Article Alert- The ruins of Erskine Beveridge

“This is a narrative essay, the animating purpose of which is stylistic as much as analytic. It is a story; and, unusually for academic geography, the story is primary. The essay has no deferred object; it is not ‘about’ something more academic but nor does it abrogate the work of analysis. It narrates the story of the Scottish archaeologist Erskine Beveridge and his family, as told through a prolonged encounter with the ruins of his house situated on the Hebridean island of North Uist. A discussion of ruins, archives and fieldwork runs parallel with, but always subsidiary to, the main narrative.”

— Abstract to “The ruins of Erskine Beveridge,” Fraser MacDonald, Transactions of the Institute of British Geographers, 2013.

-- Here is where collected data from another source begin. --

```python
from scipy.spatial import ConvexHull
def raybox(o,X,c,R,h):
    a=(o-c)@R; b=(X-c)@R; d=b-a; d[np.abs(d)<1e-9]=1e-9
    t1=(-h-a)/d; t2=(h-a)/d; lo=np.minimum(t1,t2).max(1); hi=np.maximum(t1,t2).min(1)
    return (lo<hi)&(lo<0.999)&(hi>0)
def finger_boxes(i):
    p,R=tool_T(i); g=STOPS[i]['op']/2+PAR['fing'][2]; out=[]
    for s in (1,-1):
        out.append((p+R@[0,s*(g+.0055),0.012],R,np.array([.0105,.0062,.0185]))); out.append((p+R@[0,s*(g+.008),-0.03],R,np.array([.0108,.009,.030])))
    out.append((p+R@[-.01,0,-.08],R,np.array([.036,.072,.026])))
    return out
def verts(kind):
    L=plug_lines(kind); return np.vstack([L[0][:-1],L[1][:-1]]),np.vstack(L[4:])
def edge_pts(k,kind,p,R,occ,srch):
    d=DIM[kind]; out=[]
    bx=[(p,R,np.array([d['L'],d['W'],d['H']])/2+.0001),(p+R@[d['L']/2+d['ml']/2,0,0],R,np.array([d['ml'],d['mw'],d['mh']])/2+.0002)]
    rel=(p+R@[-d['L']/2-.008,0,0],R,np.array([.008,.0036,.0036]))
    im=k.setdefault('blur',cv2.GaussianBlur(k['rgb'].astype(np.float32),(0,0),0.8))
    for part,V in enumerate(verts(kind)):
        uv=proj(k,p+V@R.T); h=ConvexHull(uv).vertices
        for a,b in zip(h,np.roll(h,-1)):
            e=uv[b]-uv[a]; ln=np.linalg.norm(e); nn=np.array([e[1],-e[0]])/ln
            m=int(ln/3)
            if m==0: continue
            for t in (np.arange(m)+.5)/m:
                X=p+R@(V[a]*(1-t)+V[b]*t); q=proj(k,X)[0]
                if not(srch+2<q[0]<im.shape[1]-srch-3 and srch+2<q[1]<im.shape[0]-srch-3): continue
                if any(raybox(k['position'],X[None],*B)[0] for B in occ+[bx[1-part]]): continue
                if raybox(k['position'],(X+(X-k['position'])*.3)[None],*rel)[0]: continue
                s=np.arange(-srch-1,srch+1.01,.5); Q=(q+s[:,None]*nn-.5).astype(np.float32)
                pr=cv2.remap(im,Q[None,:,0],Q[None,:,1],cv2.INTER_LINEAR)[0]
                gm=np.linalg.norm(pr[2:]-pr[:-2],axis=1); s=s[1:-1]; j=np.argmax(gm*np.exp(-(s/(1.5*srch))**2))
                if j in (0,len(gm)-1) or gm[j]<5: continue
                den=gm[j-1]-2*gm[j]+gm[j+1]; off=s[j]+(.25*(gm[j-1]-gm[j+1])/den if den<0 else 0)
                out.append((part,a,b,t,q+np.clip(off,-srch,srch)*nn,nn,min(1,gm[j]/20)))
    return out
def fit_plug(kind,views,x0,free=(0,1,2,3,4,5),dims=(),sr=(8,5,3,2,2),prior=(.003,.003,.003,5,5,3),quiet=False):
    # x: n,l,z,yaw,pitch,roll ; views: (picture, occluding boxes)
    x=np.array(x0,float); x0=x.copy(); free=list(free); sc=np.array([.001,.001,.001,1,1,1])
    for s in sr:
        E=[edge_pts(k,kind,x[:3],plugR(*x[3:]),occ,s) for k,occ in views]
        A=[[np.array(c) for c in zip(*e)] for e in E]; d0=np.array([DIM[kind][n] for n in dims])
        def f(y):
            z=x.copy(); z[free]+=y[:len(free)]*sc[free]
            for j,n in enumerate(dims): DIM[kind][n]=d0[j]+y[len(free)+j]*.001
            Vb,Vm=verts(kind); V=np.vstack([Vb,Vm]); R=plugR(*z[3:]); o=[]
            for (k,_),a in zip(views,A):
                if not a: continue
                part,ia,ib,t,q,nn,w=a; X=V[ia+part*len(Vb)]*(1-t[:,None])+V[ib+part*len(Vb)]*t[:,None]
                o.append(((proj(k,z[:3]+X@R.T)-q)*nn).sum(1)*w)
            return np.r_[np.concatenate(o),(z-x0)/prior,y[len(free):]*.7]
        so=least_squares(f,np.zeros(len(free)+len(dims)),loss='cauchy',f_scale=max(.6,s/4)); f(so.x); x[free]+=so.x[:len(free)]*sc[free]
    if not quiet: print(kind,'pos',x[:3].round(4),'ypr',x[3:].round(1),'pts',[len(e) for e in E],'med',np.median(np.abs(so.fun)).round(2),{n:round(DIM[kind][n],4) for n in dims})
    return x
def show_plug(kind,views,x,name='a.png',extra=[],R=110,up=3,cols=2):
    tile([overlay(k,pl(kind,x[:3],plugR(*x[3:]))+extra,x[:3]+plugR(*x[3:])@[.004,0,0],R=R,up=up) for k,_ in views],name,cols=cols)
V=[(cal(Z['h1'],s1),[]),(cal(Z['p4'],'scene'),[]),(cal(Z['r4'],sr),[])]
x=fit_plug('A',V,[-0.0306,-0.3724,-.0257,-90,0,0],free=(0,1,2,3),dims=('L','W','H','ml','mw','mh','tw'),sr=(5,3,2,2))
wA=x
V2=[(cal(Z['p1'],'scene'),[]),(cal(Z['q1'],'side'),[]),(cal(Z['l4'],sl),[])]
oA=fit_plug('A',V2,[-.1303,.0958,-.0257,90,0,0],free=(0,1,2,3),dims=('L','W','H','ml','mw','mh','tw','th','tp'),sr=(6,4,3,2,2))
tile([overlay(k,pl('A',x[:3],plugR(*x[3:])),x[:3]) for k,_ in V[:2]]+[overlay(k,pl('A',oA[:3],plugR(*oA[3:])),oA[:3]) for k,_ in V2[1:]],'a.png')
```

An emerging theme within discard studies might loosely be grouped together by the theme of “waste as cultural heritage.” The waste we leave behind, whether nuclear or architectural, whether produced via discard or abandonment, are inherited by future generations. This waste and the way it’s been wasted, include cultural values, meanings, and practices. But so too, as “The ruins of Erskin Beveridge” shows, is the practice of un-wasting. Un-covering, un-discarding, un-abandoning– basically, re-discovering that which has been left behind (intentionally or otherwise), completes the project of waste as cultural heritage.